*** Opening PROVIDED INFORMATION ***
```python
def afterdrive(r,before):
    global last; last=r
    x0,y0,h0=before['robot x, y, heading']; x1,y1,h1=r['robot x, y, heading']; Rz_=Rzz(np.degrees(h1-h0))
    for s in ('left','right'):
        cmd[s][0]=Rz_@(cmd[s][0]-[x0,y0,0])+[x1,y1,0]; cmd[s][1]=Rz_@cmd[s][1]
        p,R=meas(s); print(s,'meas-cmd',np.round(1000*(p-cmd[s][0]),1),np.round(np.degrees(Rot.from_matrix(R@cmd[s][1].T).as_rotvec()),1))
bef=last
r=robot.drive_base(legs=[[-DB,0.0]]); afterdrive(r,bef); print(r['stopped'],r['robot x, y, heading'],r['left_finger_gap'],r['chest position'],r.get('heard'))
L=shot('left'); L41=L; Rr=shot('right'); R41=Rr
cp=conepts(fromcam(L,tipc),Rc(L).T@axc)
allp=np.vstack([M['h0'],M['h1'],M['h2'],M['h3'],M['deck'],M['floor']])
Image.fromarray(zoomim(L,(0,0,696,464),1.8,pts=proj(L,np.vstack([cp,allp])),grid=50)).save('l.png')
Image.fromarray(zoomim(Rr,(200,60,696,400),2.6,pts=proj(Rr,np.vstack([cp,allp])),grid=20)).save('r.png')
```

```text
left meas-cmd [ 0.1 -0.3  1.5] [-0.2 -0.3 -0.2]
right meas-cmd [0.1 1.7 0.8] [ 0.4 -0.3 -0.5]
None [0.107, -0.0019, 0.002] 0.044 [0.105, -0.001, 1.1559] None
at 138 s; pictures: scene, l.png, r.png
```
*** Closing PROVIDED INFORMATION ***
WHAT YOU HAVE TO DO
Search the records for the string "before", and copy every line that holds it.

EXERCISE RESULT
def afterdrive(r,before):
    x0,y0,h0=before['robot x, y, heading']; x1,y1,h1=r['robot x, y, heading']; Rz_=Rzz(np.degrees(h1-h0))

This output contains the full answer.